Our Gospel text is a familiar one. It’s another parable from Jesus. This one is positively cinematic. The details are vivid and, frankly, terrifying. This is a parable that nightmares are made of.
Before we get to the characters and the plot, who is watching this movie? Who is Jesus’s audience? It’s not entirely clear, though the few verses that are sandwiched in between this morning’s text and the text from last week give us a clue. Jesus has just spent time talking with the Pharisees, those religious leaders, who were lovers of money. Jesus has told them that they cannot serve both God and money. Verse 14 tells us that the Pharisees ridiculed Jesus for making that assertion. They just don’t get it and so, as he often did, Jesus told them a story to help them see it better.

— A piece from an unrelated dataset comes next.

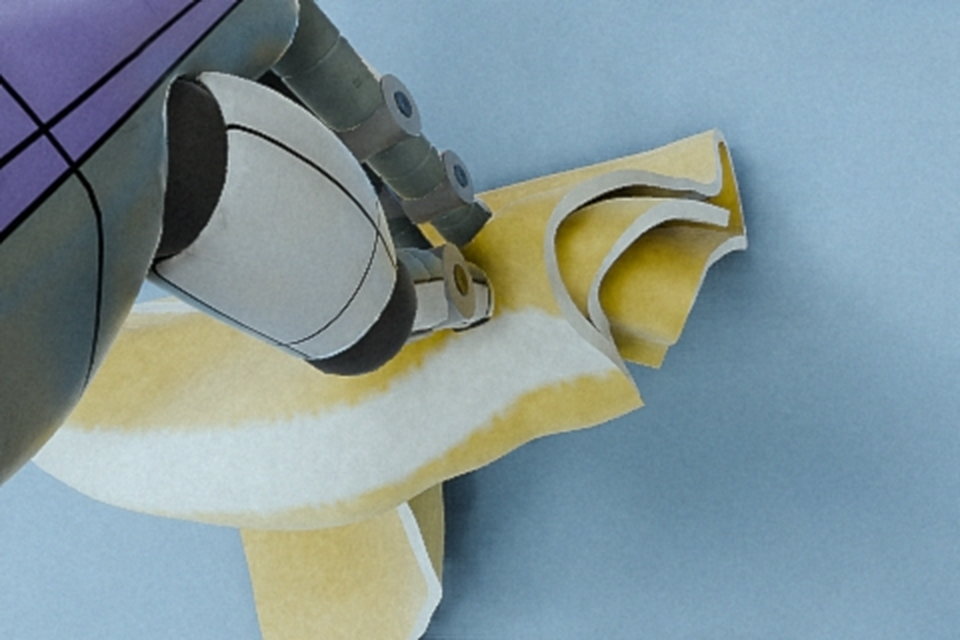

We have 3 characters in this movie: “a rich man,” a poor man named Lazarus, and Father Abraham. The wardrobe and makeup departments have been hard at work here to show us the chasm of wealth and circumstance between the rich man and Lazarus. Because being “rich” is not just about how much money is in his bank account, but a host of other advantages that he has: housing, food, education, good health and access to health care, status, respect, power.

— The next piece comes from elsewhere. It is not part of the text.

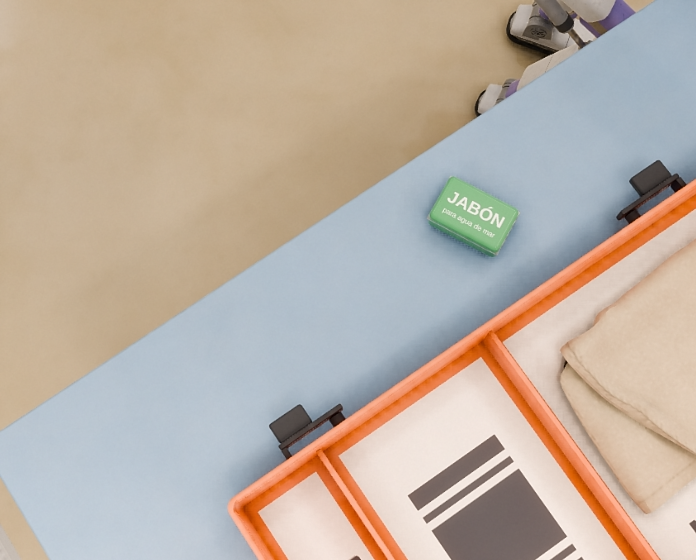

The rich man is dressed in purple and fine linen. We don’t know what exactly Lazarus is wearing, but I’m imagining torn rags that can show his open sores. The rich man lives in a gated community; Lazarus is without a home, laying outside the gate. The rich man feasts lavishly not just on special occasions but every day; Lazarus is hoping for scraps to fall to satisfy his hunger. The rich man is the consumer. And Lazarus is being consumed. Even the dogs are licking at his sores.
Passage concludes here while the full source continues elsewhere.